Huellas

Antes, hace años, no se podía apoyar la suela de los zapatos en los bancos públicos. El guardián del parque –o el revisor del tren- te reñía, y también cualquier adulto que pasara por allí. A los mayores ni se les ocurría cometer semejante tropelía. Era, en el mejor de los casos, una transgresión juvenil, un gesto de rebeldía.
En casa ni hablar de encaramarse calzado a las sillas o al sofá. Los padres te explicaban lo obvio: la calle está llena de escupitajos, pis y caca de perro y quién sabe cuántas guarradas más. Yo, voluntarioso, completaba la lista: sangre verde de cucaracha, legañas de murciélago, cera de oreja de comadreja, pus de gusano leproso, babas de escuerzo casposo.
Había consenso.
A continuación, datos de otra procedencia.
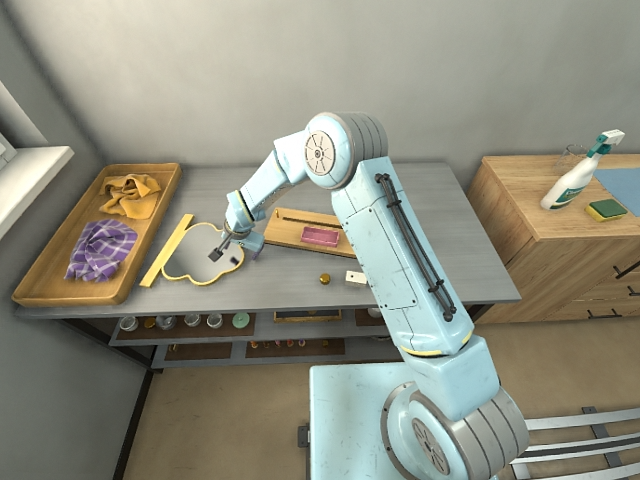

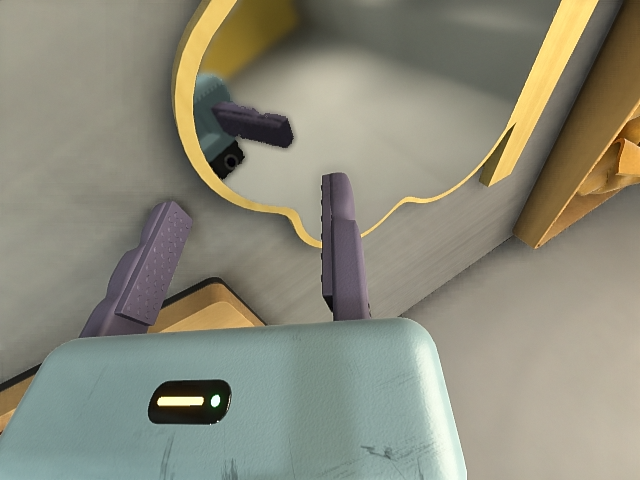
La inmundicia se adhería a las suelas y debíamos evitar que se traspasara a nuestros cuerpos y pertenencias. Actualmente hay la misma roña en las calles, pero todo el mundo apoya los pies en los bancos públicos. Estoy seguro de que, en su casa, la mayoría se cuida muy mucho de cometer tal estupidez.
Los jóvenes llevan dos generaciones liberándose del yugo milenario de padres, curas y profesores. La primera generación dió la batalla (y la ganó). La segunda empujó el péndulo hasta el extremo y ahora disfruta del enseñoramiento de lo joven y dilapida las posiciones conseguidas –por ejemplo- pisoteando alegremente los sitios destinados a sentarse.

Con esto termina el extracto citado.